P.O.V.: Salesman
P.O.V.: Salesman
- TV Show
The summer documentary series P.O.V. breaks with its policy of scheduling new works to present this amazing 1969 theatrical film, never before shown on television, about men who peddle Bibles door-to-door.
Salesman, directed by Albert and David Maysles and Charlotte Zwerin, follows a quartet of Bible salesmen for six weeks, as the men knock on doors in Boston, attend a Chicago sales conference, and travel to Miami to ”open up a new territory.”
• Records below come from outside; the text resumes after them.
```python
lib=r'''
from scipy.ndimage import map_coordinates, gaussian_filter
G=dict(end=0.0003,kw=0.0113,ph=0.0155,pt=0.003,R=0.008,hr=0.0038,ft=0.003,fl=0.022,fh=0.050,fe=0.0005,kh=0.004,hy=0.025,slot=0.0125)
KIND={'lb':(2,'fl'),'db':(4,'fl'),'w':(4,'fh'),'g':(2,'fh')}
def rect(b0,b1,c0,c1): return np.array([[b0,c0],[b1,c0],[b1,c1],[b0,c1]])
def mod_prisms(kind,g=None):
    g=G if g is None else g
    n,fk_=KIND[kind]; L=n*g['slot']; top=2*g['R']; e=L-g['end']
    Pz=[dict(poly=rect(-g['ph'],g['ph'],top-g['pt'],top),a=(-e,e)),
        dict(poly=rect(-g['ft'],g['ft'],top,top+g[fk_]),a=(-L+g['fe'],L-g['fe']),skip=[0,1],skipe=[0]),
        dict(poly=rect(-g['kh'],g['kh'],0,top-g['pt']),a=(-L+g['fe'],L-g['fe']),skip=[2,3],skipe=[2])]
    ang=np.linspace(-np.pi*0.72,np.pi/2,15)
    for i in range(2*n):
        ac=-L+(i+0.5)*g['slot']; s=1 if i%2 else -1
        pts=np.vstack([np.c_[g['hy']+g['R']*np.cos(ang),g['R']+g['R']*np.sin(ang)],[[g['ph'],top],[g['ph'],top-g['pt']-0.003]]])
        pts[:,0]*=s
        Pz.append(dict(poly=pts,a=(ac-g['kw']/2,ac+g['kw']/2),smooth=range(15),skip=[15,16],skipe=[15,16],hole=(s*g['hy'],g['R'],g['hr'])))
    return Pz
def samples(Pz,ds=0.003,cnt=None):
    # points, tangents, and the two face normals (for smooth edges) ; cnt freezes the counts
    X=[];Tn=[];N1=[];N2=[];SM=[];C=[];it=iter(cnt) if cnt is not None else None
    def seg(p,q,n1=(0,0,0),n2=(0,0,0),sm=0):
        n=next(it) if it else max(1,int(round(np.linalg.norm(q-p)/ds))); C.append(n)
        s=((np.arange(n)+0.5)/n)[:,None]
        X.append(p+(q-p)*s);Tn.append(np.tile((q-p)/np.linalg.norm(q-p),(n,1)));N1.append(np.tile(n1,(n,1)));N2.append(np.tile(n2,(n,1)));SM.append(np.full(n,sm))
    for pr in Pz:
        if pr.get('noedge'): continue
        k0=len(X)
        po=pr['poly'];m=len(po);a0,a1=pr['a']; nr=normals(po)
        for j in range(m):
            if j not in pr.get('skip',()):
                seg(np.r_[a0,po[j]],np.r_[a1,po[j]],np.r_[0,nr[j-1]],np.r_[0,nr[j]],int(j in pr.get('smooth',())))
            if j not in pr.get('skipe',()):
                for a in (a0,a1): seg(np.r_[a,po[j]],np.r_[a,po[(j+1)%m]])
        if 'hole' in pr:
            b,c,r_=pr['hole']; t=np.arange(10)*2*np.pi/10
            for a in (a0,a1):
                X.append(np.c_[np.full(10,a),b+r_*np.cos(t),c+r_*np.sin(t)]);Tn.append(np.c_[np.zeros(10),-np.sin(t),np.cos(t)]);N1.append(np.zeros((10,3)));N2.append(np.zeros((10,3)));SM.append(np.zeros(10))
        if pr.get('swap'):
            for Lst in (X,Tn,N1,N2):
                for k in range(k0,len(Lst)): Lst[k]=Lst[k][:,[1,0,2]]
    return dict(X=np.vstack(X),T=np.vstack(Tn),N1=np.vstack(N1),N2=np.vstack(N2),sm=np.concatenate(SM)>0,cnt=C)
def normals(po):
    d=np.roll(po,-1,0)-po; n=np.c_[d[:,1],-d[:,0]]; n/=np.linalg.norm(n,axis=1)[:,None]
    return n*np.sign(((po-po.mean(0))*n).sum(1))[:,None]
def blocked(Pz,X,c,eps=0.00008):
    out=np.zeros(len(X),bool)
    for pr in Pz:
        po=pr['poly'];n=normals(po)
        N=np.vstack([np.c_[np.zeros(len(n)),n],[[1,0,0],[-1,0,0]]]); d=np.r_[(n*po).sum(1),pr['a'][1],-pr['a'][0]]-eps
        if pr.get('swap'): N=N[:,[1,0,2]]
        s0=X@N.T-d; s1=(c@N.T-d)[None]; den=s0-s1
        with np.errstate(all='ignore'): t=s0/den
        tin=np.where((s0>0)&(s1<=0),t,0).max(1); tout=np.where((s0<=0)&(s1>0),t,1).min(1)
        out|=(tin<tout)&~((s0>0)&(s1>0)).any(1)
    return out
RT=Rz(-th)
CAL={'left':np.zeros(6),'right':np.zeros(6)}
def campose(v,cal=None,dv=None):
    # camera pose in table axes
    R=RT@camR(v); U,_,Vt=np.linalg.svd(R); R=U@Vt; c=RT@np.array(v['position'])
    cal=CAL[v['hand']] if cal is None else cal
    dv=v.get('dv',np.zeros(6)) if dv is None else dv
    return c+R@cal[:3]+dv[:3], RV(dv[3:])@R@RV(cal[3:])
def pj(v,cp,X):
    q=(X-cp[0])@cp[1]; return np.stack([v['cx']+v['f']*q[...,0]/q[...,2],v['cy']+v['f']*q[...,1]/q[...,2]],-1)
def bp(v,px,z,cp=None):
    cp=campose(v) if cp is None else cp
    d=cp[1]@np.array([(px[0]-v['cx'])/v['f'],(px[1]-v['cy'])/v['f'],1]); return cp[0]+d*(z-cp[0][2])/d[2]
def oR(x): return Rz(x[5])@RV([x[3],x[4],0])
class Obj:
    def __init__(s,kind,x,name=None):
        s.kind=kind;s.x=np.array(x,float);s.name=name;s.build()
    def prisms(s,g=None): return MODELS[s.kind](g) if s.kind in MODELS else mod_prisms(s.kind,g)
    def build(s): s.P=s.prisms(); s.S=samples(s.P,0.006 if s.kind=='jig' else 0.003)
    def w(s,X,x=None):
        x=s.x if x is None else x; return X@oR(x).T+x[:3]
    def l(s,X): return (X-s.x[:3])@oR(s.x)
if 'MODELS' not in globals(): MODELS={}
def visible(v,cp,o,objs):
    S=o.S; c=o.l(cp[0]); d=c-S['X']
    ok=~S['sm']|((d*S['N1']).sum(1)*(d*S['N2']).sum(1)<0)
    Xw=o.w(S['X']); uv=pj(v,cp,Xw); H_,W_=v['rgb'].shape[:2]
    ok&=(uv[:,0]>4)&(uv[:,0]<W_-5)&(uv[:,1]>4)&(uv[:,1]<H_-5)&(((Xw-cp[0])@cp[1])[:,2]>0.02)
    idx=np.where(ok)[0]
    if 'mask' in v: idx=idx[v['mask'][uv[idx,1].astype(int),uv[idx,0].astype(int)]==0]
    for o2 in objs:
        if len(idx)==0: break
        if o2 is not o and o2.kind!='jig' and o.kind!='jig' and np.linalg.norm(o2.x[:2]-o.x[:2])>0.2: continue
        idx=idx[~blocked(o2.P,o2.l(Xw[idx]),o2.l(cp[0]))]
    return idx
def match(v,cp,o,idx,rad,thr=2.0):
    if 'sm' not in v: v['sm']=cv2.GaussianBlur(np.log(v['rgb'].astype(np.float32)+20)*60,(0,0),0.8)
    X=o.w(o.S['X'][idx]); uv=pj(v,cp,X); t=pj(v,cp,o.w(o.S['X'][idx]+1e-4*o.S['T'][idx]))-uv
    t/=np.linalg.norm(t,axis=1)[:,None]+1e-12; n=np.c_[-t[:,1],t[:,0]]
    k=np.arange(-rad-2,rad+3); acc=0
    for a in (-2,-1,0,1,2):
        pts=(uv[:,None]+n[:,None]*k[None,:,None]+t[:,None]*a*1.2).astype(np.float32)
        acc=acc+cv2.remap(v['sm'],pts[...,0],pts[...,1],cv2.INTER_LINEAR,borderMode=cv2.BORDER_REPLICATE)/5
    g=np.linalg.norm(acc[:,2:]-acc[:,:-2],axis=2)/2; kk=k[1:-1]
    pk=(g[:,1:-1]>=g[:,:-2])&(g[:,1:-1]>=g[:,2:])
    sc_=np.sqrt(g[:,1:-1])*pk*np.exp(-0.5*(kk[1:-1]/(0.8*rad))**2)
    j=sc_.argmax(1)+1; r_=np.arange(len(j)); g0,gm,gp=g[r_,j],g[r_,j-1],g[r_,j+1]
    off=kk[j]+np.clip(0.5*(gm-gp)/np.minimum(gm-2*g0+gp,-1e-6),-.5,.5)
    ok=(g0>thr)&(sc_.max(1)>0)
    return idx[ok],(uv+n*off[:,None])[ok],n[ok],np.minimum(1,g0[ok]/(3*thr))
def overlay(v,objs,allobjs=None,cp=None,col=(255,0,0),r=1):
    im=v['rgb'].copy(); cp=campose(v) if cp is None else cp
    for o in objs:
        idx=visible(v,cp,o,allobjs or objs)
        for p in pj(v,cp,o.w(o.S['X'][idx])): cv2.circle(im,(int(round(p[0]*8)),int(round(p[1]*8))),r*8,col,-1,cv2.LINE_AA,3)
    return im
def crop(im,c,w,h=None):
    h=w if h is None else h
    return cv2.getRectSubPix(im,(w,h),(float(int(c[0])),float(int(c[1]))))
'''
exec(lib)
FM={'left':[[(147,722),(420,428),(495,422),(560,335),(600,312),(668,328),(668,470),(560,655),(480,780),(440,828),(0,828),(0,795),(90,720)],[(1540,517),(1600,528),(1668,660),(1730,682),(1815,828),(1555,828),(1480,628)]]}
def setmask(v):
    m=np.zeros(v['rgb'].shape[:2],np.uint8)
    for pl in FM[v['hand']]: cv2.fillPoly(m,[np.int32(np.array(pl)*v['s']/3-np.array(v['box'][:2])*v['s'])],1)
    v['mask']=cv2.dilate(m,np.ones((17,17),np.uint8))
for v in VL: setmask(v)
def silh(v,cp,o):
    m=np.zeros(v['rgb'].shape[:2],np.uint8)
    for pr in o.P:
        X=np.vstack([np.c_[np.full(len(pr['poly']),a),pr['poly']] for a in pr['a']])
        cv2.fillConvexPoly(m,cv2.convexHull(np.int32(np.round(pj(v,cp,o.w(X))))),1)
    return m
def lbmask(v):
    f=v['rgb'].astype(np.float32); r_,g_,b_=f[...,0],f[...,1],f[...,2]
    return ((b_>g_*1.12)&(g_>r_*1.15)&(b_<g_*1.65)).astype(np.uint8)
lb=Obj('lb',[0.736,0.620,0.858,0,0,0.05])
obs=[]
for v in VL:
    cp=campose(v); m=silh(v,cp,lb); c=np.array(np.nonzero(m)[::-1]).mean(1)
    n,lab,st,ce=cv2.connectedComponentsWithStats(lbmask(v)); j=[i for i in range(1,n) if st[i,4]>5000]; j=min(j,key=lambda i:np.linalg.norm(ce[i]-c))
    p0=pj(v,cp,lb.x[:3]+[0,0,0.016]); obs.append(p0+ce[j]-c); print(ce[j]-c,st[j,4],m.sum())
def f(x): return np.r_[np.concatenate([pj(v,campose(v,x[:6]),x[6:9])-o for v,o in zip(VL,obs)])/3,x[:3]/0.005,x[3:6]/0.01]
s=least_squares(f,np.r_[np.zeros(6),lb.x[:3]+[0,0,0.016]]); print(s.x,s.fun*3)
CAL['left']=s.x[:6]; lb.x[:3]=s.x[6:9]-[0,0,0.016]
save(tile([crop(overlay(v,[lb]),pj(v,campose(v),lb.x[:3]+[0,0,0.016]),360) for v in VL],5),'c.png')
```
Shot in grainy black and white, Salesman conveys the soul-deadening drudgery of this sort of job — convincing people in lower-middle-class neighborhoods that they should buy an elaborate $49.95 Bible with, as the sales pitch goes, ”a plastic-and-nylon cover and color illustrations.” The salesmen are shown on the job and in their off-hours. We see them sharing tiny, grubby motel rooms and chain-smoking while making sarcastic comments about their customers, whom they consider beneath contempt.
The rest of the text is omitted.